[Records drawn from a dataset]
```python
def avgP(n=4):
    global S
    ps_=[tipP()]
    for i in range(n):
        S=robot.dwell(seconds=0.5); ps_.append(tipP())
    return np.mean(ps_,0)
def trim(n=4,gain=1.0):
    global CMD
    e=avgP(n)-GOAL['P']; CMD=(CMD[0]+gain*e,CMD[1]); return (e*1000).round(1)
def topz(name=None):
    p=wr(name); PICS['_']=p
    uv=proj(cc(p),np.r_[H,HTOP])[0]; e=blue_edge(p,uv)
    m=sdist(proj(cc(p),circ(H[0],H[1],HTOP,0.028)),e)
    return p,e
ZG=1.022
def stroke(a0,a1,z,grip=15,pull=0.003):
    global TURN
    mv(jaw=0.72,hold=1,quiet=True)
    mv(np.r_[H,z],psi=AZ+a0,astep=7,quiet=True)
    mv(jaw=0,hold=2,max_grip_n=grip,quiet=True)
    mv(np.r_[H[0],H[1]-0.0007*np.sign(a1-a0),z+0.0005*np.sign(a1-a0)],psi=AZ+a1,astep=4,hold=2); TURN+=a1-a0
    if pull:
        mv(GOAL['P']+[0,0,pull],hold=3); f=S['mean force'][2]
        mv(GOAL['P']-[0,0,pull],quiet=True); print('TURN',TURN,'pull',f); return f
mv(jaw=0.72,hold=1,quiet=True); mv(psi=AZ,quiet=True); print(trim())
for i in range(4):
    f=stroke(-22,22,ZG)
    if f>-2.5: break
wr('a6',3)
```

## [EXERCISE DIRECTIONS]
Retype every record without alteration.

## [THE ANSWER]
```python
def avgP(n=4):
    global S
    ps_=[tipP()]
    for i in range(n):
        S=robot.dwell(seconds=0.5); ps_.append(tipP())
    return np.mean(ps_,0)
def trim(n=4,gain=1.0):
    global CMD
    e=avgP(n)-GOAL['P']; CMD=(CMD[0]+gain*e,CMD[1]); return (e*1000).round(1)
def topz(name=None):
    p=wr(name); PICS['_']=p
    uv=proj(cc(p),np.r_[H,HTOP])[0]; e=blue_edge(p,uv)
    m=sdist(proj(cc(p),circ(H[0],H[1],HTOP,0.028)),e)
    return p,e
ZG=1.022
def stroke(a0,a1,z,grip=15,pull=0.003):
    global TURN
    mv(jaw=0.72,hold=1,quiet=True)
    mv(np.r_[H,z],psi=AZ+a0,astep=7,quiet=True)
    mv(jaw=0,hold=2,max_grip_n=grip,quiet=True)
    mv(np.r_[H[0],H[1]-0.0007*np.sign(a1-a0),z+0.0005*np.sign(a1-a0)],psi=AZ+a1,astep=4,hold=2); TURN+=a1-a0
    if pull:
        mv(GOAL['P']+[0,0,pull],hold=3); f=S['mean force'][2]
        mv(GOAL['P']-[0,0,pull],quiet=True); print('TURN',TURN,'pull',f); return f
mv(jaw=0.72,hold=1,quiet=True); mv(psi=AZ,quiet=True); print(trim())
for i in range(4):
    f=stroke(-22,22,ZG)
    if f>-2.5: break
wr('a6',3)
```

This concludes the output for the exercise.